Я постоянно твержу родителям, что дети гораздо больше знают о делах взрослых, чем мы думаем. Увы, нынче и я была такой же невнимательной, как родители. Кое на что я не обратила внимания. Ни у постели Кристины, ни тогда, когда она читала письмо Жужи, я не заметила, что с некоторых пор события стала направлять, подталкивать Кристина; с похолодевшими руками слушала я слова умершей жены Эндре Бороша – каким-то чудом дошедшую до нас весть, у меня тогда даже дыхание перехватило, а самой сути я все-таки и не заметила, воображала, что все это случайность. Как будто у детей что-нибудь бывает случайно! Как будто всякое их действие, даже внешне бессмысленное, не диктуется каким-то своеобразным, подчас непостижимым для разума взрослых ходом мысли!
Учись, молодая учительница, учись скромности. Ты сидела там, за партой, и даже лицо прикрыла рукой, чтобы не видно было, как ты потрясена, и думала о том, что день величайшей в твоей жизни педагогической победы совпал с важнейшим в твоей жизни решением. Потому что если так обстоят дела, если таково было желание Жужи, если и Кристина знает об этом ее желании, тогда твой долг войти в эту семью: путь свободен, и ты вольна идти туда, куда с самого октября зовет и влечет тебя твое сердце; ты можешь снова гулять по любимой аллее, потому что законы твоей профессии и твоего счастья совпали. И победили те самые принципы, согласно которым ты воспитываешь детей, – ведь вот твоя ученица уже не прежняя, замкнутая, пришибленная горем девочка, она изменилась, у нее есть место в жизни; свою личную потерю она видит в свете общечеловеческих потерь и знает, какой путь изберет в будущем.
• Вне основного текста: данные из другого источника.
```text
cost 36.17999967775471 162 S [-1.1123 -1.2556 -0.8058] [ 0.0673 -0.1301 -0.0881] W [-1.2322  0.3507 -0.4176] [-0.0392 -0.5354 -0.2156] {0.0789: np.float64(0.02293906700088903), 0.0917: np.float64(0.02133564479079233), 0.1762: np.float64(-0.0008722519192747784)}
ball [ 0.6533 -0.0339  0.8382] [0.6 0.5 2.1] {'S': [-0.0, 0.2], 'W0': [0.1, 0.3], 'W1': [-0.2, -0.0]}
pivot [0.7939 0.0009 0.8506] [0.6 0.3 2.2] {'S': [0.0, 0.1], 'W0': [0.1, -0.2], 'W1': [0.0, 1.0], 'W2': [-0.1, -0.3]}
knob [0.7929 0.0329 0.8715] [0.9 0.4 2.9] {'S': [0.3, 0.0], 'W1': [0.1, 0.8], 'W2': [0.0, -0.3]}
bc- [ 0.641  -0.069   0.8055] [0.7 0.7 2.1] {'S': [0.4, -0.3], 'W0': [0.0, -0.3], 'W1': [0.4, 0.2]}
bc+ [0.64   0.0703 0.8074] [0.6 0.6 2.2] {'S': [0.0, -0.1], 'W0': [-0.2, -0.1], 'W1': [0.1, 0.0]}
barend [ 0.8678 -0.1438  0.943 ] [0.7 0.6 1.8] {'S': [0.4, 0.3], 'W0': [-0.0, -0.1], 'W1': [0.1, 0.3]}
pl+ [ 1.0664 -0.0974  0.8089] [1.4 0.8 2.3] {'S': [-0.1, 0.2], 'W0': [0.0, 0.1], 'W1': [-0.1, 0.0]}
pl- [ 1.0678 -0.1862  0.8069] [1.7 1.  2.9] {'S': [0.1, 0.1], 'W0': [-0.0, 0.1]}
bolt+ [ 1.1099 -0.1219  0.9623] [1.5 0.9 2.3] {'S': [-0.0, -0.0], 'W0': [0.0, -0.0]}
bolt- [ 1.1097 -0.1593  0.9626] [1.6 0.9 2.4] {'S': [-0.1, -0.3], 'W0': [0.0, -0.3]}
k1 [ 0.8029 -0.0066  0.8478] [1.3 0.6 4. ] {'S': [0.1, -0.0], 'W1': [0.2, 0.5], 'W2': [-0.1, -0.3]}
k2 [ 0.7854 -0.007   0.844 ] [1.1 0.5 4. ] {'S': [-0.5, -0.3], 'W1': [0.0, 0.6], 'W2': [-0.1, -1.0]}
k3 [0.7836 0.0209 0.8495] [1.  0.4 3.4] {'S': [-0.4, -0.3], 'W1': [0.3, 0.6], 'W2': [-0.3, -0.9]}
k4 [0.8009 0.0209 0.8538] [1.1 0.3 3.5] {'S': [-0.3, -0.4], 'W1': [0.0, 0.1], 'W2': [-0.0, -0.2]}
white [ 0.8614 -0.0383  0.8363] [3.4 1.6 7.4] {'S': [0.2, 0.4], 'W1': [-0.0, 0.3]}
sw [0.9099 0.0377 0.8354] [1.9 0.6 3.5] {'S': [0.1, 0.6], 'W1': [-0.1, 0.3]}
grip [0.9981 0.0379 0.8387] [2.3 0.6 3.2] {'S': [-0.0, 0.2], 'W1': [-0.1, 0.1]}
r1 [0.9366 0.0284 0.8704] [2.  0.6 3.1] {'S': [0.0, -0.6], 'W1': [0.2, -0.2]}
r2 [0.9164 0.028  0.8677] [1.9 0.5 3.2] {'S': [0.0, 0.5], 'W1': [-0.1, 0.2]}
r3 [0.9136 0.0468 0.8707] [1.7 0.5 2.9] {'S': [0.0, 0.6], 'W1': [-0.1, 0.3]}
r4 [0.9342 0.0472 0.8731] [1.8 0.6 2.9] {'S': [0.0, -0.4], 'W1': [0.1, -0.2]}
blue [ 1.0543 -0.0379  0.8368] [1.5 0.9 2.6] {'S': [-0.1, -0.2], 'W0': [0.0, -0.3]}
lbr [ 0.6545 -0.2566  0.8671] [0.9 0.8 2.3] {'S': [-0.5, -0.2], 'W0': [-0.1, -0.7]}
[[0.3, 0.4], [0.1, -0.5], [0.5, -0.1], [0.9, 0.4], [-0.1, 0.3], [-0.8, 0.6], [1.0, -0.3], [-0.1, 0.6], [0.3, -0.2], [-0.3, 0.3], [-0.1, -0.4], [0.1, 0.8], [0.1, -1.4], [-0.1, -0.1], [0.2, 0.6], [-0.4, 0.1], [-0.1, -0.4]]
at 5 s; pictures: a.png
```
Этому научила ее ты, можешь гордиться своим успехом.
Вот какие мысли были у тебя, не правда ли, когда в заключение сбора ты каким-то странно неуверенным голосом подвела итоги доклада, а потом проводила до парадного потрясенный класс, – так думала ты, пожимая руку Кристине?… Потому-то я и говорю тебе, учительница Медери: учись скромности! Ибо этот сбор отряда действительно победа, но не только твоя, да, да, не только твоя, но и девочки, которую ты воспитывала!
Как мчалась ты по лестнице к двери учительской! У тебя не хватило терпения подождать, когда принесут ключ, и ты сама бросилась в каморку дяди Футью – мол, вдруг ключ там, а когда на гвозде не обнаружила его, снова бросилась на третий этаж, в кабинет, чтобы попросить у Бюргера запасной ключ. Бюргера нигде не было, дверь оказалась запертой, и ты снова помчалась вниз, на первый этаж. Счастье еще, что по дороге вспомнила: директриса и Мими уже сидят в учительской; дверь даже не была заперта, ты просто забыла дернуть ручку.
…Линию долго не давали, в телефонной трубке что-то отчаянно громко трещало, наконец соединили – и вскоре ты услышала голос человека, о котором тосковала столько недель подряд! Моментально, не успев ничего обдумать, ты крикнула в трубку первое, что пришло тебе в голову.
– Это я. Очень я была нехорошая?
Некоторое время ответа не было, ты подумала: может, потому, что ты не назвалась и он тебя просто не узнал? Но потом Эндре Борош все же заговорил, и по голосу его ты поняла, что от неожиданности и у него перехватило дыхание.
– Очень нехорошая.
Ты не знала, что и сказать, ибо, к сожалению, это было правдой.
– Вы раскаиваетесь? – спросил Эндре Борош. – Хотите попросить прощения?
"Ну, нет! Это уж нет! Издеваться надо мною – нет!" – пронеслось у тебя в голове.
– Я не раскаиваюсь, – сказала ты несколько холоднее. – Вы решили, что я звоню вам затем, чтобы попросить у вас прощения?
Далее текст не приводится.